直近の2023年度第3四半期業績を⾒ると、半導体不⾜の緩和に伴う⾃動⾞の⽣産回復や価格転嫁が進んだことで、トヨタ系各社の業績も好調が⽬⽴ちます。通期⾒通しでも、主要取引先の好調を背景に、多くの系列企業が2025年度または2030年度の売上⾼⽬標を前倒し達成または達成が視野に⼊る可能性が⾼く、当⾯は⾜下の需要対応が喫緊の課題となります。好調な業績から今後新たな⽬標引き上げを⾏う可能性もありますが、現状では先⾏き不透明感から保守的な⽬標にとどめる傾向が強いため、売上拡⼤よりも損益分岐点引き下げなど体質強化が優先される可能性が⾼いです。直近の好業績は新領域への取り組みにも影響を及ぼします。

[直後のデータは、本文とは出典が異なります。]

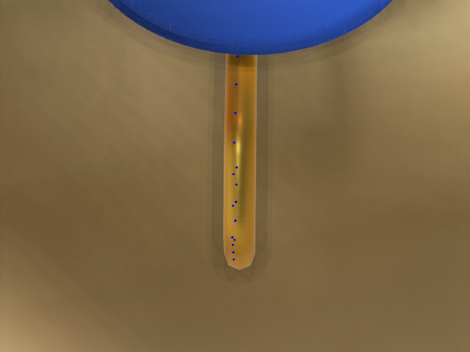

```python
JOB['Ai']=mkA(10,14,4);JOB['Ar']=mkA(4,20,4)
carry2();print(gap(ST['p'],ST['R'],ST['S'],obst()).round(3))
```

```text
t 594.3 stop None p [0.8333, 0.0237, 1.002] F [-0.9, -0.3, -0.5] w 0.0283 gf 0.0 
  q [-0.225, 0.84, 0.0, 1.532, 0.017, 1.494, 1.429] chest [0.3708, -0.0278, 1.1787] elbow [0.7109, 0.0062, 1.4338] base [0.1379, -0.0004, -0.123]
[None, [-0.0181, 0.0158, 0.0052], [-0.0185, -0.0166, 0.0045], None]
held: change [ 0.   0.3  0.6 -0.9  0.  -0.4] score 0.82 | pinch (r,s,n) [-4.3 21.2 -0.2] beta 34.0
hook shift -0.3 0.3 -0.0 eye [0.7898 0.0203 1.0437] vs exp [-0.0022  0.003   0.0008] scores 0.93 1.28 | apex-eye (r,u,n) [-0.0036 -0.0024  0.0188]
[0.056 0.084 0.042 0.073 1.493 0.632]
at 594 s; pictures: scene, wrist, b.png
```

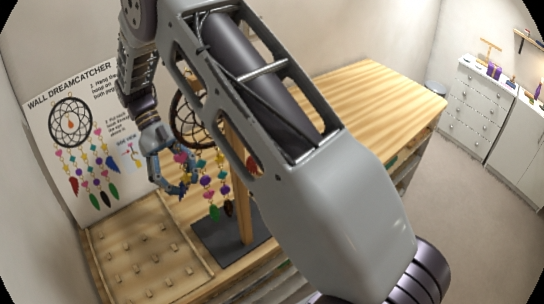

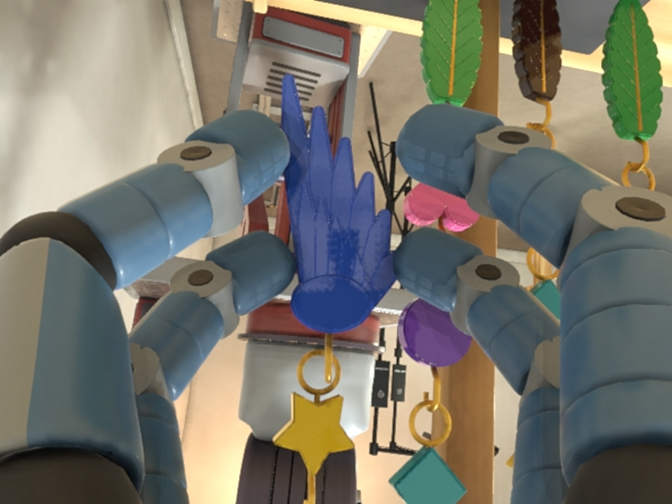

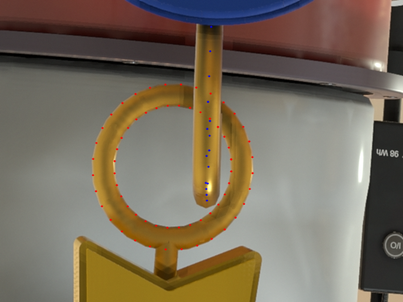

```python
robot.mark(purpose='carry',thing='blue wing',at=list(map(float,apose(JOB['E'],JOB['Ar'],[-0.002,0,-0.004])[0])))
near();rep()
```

納⼊先からの供給拡⼤要請で繁忙となる⼀⽅、売上増で⽣じた資⾦を増産対応に振り分けるか新事業に投資するかは、中⻑期を⾒据えた重要な経営課題となります。CASE進展に⾃社の事業が沿っているメーカーにとっては、CASE対応にリソーセスを集中することが当⾯の発展につながる⼀⽅、CASEのメインストリームから離れた事業を展開するメーカーにとっては、CASE分野または新領域への参⼊が問われます。ただし電動化や⾃動運転・ADAS分野は先⾏メーカーが強く、新規参⼊でこれら分野のメインストリームで競争⼒を発揮するのはハードルが⾼いため、新領域参⼊への取り組みが重要となります。⾜元の業績好調で事業ポートフォリオ転換への喫緊性は緩和され、無理のないスピードで変⾰を進める余裕は⽣まれますが、中⻑期的に⽬指す成⻑曲線とのギャップを埋めるための経営戦略として、新事業の開拓は⾃動⾞業界のあらゆるメーカーにとって取り組むべきテーマとなります。

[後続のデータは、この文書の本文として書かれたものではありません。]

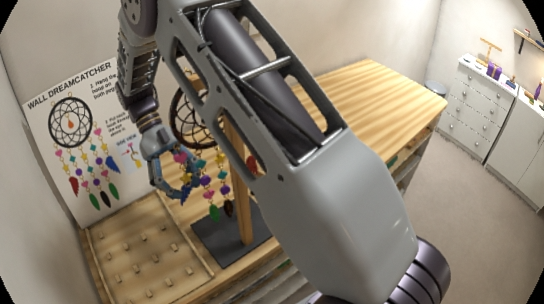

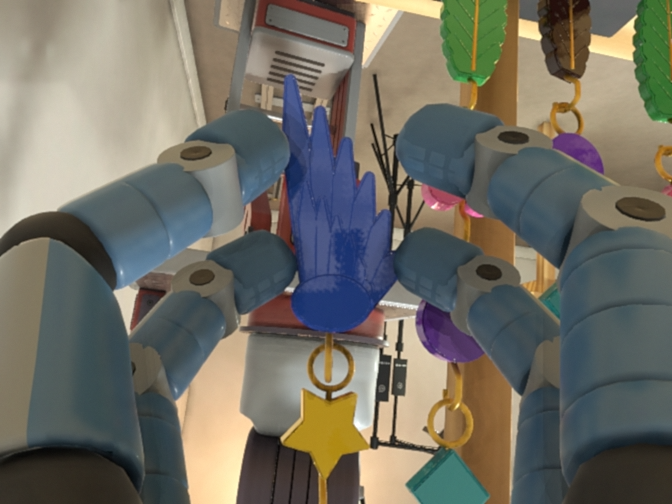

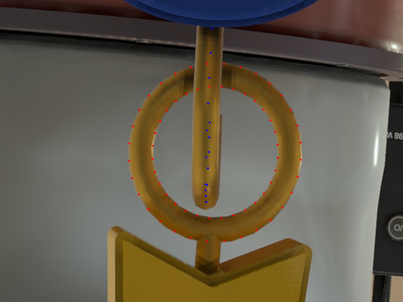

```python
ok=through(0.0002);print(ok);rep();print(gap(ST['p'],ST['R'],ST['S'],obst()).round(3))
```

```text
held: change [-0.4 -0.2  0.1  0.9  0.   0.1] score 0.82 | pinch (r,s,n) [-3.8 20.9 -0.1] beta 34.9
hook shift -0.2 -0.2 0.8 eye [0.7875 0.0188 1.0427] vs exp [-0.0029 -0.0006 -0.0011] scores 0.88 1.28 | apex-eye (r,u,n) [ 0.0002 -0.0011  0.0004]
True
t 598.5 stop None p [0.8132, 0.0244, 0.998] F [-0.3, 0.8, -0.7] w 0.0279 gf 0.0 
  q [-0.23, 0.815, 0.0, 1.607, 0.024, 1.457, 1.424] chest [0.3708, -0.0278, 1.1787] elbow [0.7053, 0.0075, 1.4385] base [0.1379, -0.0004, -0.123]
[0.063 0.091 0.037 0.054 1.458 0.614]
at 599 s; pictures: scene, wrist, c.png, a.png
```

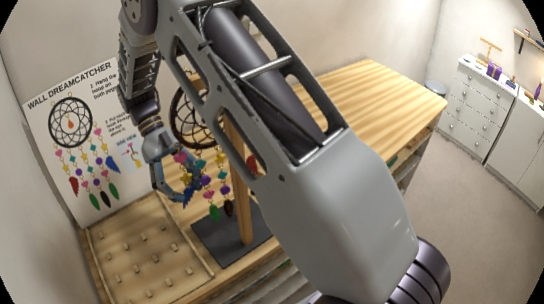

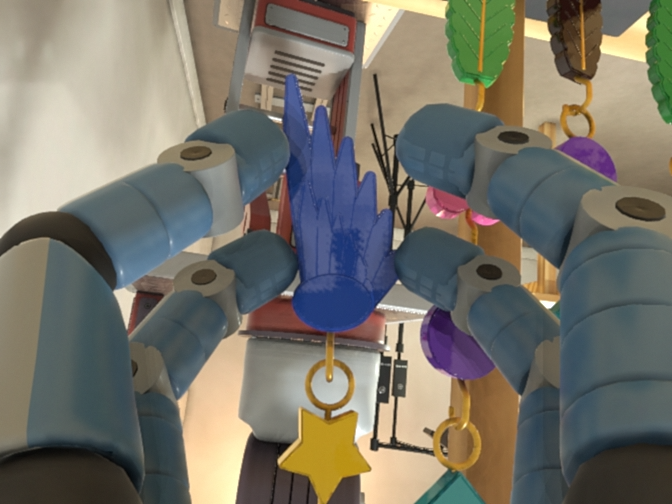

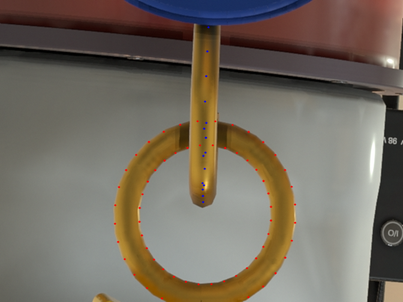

本書「トヨタGr.サプライヤーの新事業戦略」は、トヨタGr.サプライヤー10社が取り組む新事業の概要と最新動向について、調査・分析いたします。電動化製品、ADAS、エンジン系部品、電装品、内外装部品、⾞体部品、⾜回り部品、素材・資源など、多岐に渡る製品分野を⼿掛けるトヨタ系10社が、中⻑期的な成⻑戦略を描く上で、これまでクルマの進化に貢献してきた多様な技術を応⽤し、クルマ以外のモビリティや社会全体の進化に貢献していくための新領域の製品・システムを創出する具体的な取り組みについて、キーパーソンへの取材も交えながら調査・レポートいたします。